生きていくために必要なのは、失敗や不得手に対する怯えではない
Upload By 鈴木希望
ミスしないように注意したり、スキルを磨くことはもちろん大事だが、実際社会に出てみると、失敗や不得手をリカバーしようとする努力を要される場面の方が多いと私は感じている。はっきり言って、うまくできなかった事実そのものに目くじらを立てているのは時間の無駄なのだ。そんな時間があれば、他人に助けを求めることを含め、問題を解決するための具体的な行動を起こした方が良い。
成人発達障害当事者の中でも、自分がした失敗を気にするあまりに思考がネガティブスパイラルに陥ってしまったり、また失敗をすることを恐れて行動できなくなってしまうことが少なくないようだ。
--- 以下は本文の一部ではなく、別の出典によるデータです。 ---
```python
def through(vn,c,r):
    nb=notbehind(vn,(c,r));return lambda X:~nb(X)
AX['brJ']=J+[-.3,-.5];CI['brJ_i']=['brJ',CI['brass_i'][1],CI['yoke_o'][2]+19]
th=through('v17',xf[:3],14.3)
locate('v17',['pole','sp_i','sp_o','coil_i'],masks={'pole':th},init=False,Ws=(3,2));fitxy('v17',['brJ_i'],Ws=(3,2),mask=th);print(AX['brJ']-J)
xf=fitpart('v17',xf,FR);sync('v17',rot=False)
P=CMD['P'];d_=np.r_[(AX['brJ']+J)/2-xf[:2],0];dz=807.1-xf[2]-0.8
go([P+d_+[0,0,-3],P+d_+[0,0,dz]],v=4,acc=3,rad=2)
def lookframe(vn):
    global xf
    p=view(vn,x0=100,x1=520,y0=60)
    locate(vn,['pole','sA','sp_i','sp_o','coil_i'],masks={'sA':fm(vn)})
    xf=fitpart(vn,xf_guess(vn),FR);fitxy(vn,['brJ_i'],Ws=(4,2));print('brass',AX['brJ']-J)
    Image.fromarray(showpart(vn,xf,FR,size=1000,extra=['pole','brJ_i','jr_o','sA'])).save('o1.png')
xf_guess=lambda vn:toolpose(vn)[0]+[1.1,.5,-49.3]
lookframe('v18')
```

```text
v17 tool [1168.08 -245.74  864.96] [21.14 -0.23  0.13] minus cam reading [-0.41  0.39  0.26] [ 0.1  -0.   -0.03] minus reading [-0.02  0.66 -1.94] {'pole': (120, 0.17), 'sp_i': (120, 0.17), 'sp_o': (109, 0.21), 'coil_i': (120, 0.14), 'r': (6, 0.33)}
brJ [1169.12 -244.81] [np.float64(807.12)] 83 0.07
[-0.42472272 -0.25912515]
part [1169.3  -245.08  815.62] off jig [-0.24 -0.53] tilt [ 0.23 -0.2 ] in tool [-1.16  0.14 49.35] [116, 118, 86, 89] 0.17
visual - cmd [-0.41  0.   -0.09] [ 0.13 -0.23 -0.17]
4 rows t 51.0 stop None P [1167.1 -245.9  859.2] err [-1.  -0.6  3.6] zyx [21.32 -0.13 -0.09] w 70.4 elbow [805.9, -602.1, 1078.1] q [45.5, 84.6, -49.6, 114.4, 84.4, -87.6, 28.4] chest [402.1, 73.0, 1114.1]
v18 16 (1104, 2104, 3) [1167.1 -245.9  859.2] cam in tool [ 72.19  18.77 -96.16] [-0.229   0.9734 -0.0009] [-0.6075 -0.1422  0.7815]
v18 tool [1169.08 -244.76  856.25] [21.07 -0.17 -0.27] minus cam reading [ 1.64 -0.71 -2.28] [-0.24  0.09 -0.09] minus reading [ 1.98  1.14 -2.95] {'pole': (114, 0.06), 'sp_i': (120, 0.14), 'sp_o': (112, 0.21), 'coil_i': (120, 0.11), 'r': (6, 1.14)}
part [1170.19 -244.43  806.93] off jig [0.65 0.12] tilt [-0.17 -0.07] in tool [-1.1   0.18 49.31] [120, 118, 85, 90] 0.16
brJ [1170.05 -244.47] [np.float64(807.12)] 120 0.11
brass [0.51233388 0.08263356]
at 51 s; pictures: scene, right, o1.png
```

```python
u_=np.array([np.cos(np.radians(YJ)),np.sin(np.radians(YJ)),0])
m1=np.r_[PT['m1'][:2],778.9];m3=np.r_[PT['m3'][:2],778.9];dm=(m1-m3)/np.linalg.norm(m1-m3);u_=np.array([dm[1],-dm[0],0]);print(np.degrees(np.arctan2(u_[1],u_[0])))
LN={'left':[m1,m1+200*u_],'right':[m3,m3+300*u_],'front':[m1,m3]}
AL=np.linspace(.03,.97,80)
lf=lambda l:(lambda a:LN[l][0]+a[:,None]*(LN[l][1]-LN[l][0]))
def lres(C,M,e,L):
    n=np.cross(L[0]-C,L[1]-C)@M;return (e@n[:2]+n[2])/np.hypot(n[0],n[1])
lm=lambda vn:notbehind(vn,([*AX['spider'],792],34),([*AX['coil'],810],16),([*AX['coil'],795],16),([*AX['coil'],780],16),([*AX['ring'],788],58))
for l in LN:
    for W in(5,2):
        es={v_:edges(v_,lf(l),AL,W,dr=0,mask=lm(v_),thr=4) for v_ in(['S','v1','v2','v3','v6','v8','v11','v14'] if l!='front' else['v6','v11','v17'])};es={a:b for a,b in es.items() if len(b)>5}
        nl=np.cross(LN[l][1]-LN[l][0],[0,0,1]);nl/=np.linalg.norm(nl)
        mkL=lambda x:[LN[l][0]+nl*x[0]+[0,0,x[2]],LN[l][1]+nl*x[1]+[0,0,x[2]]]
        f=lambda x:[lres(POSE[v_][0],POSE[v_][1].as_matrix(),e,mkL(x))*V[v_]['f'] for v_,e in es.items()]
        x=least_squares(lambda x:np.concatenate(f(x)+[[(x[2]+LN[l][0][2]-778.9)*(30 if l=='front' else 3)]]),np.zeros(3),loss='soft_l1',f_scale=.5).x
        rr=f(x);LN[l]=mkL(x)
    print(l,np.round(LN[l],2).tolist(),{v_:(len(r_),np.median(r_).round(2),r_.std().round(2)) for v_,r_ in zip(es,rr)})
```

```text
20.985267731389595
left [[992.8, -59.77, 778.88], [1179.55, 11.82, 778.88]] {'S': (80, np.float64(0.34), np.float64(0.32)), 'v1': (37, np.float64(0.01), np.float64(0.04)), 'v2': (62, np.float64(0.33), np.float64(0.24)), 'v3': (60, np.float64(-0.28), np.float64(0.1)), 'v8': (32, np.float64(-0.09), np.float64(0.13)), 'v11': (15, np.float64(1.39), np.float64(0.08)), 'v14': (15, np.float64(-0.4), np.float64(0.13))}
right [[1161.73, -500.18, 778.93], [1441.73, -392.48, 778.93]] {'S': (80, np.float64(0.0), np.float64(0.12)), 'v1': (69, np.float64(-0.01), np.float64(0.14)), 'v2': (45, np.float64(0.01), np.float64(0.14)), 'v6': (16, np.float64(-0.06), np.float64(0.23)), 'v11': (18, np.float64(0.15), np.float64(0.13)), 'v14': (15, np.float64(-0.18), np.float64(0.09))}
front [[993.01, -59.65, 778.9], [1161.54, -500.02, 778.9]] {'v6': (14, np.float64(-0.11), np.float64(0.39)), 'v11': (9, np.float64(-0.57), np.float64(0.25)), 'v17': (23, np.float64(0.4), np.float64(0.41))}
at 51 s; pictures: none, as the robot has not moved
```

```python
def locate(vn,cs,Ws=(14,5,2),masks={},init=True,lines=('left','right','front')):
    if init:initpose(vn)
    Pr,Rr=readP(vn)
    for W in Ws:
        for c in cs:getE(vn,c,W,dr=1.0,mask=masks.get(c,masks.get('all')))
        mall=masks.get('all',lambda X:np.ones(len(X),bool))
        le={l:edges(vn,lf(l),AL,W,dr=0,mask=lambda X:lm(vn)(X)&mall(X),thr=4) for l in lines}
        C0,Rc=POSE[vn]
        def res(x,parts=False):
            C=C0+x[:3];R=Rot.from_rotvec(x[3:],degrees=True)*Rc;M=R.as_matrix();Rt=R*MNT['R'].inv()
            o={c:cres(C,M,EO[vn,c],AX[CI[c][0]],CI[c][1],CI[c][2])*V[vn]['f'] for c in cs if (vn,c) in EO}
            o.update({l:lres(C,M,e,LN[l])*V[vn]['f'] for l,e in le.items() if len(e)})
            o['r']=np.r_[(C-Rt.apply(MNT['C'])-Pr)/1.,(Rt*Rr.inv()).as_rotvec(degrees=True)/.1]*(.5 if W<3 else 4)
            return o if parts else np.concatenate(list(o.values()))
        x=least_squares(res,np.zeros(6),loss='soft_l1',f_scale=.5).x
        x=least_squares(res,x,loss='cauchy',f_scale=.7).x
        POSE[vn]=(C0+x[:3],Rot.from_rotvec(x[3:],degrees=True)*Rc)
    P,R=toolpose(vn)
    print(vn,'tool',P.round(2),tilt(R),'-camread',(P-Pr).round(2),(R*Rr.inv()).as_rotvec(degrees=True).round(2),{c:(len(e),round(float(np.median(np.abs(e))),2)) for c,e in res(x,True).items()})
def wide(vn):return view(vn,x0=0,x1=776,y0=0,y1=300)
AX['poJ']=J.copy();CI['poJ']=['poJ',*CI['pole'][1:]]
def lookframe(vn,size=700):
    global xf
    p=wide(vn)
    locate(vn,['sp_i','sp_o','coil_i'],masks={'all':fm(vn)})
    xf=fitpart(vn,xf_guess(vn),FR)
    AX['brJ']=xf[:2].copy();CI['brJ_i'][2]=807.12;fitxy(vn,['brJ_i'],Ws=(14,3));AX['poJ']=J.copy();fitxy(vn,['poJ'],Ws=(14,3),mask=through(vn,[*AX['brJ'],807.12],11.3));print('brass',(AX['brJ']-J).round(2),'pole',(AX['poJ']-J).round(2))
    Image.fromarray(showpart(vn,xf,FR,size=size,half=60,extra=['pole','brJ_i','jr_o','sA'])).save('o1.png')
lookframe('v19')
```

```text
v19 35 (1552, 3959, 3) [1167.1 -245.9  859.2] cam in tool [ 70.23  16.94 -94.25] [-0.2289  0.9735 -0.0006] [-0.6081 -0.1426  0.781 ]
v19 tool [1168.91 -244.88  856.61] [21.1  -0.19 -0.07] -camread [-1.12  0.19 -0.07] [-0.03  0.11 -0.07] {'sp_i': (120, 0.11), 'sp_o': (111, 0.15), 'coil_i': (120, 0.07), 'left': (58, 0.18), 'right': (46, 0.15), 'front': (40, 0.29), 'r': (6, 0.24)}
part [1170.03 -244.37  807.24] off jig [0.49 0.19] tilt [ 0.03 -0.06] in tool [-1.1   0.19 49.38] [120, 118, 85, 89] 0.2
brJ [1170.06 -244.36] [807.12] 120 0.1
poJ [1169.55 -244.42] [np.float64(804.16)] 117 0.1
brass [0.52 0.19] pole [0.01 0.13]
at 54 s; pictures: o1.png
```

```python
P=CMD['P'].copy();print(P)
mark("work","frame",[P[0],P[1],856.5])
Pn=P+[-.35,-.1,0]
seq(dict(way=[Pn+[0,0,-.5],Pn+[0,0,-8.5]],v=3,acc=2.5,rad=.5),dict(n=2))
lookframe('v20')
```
「あのね、失敗や不得手に怯えて行動しても、何もいいことないからね。かえって失敗が増えるのよ。これ、経験談。注意と怯えは別物。急ぐと焦るも別物でしょ?あ、関係ないか」
私も相談を受けることがちょくちょくあって、だいたいこんな風に答えている。
と、偉そうに書いているが、かくいう私もつい最近までこれができなかったし、今も少しだけ苦手である。ASDの特性上、抱え込みやすい(誰かに頼るという発想が即座に浮かびにくい)というのもあるが、どこかに「失敗や不得手は悪いこと、叱責されるべきこと」という感覚が残っているのかもしれない。
とにかく、「生きていくために必要なのは、失敗や不得手への怯えではなく、それが起こったときに対処しようとする姿勢」ということで担任の先生と意見が一致し、私は嬉しい。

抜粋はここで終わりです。